Later in the evening, Tauranac referred to Vignelli’s design as “form follows fiasco.” So yeah, there were some insults traded.
But the city transit authorities had already given Tauranac’s new map their blessing, so in a way, the debate was moot. A year later in 1979, the Tauranac/Hertz map was released and 40 years later it’s still in use, with some revisions.
Marcus Fairs: Who won?
Gary Hustwit: But I was just thinking about this and in a weird way they both “won”. Vignelli’s map is seen as an icon of modern graphic design and still revered today. And Tauranac’s map has lasted over 40 years and is in use in NYC subway cars right now.
Marcus Fairs: Why was the debate important and what is its relevance today? Do we still need subway maps?

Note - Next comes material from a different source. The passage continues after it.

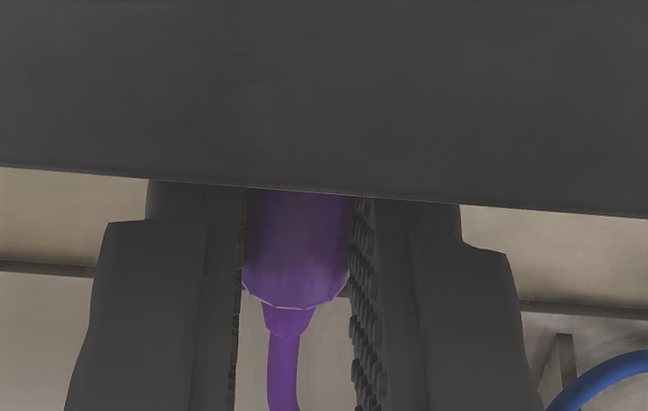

Gary Hustwit: To me, the debate was this historic moment in design history that should be preserved, but it’s also an example of the challenges that designers still face every day. Simplicity versus complexity, form versus content. It was Vignelli’s minimal abstract diagram versus Tauranac’s info-rich geographic realism.
And while it’s true that we don’t use paper maps as much today, every webpage or phone screen we look at has been designed by someone, and the hierarchy of information that is displayed is crucial to being able to navigate our digital and physical lives. How big should the type be, where’s the navigation, what colours are used where, etc.
It’s a question of how to effectively present and communicate complex information, and the best methods to accomplish that will continue to be debated well into the future.
Marcus Fairs: Who else worked on the book?
Gary Hustwit: Well, if it’s a book about the subway system, Jesse Reed and Hamish Smyth at Standards Manual are obviously the people to collaborate with! They designed the book, and the cover design is adapted from the original invite to the event.
Stan Ries’s photographs are showcased throughout the book, and Paula Scher wrote the foreword. We’ve interspersed the full transcript of the debate with contextual details, examples of the maps, and excerpts from new interviews with the surviving participants.
Hamish Smyth also designed a letterpress print that’s a mashup of the two maps, a graphic distillation of the opposing philosophies. I’ve started calling that print the “Map Battle”… which of course should also be the title of the fiction film that gets made about this whole story someday! I’d watch that!
Marcus Fairs: When does it come out?
Gary Hustwit: The book will be published in October and is available for pre-order now. All pre-orders include the exclusive letterpress print, free.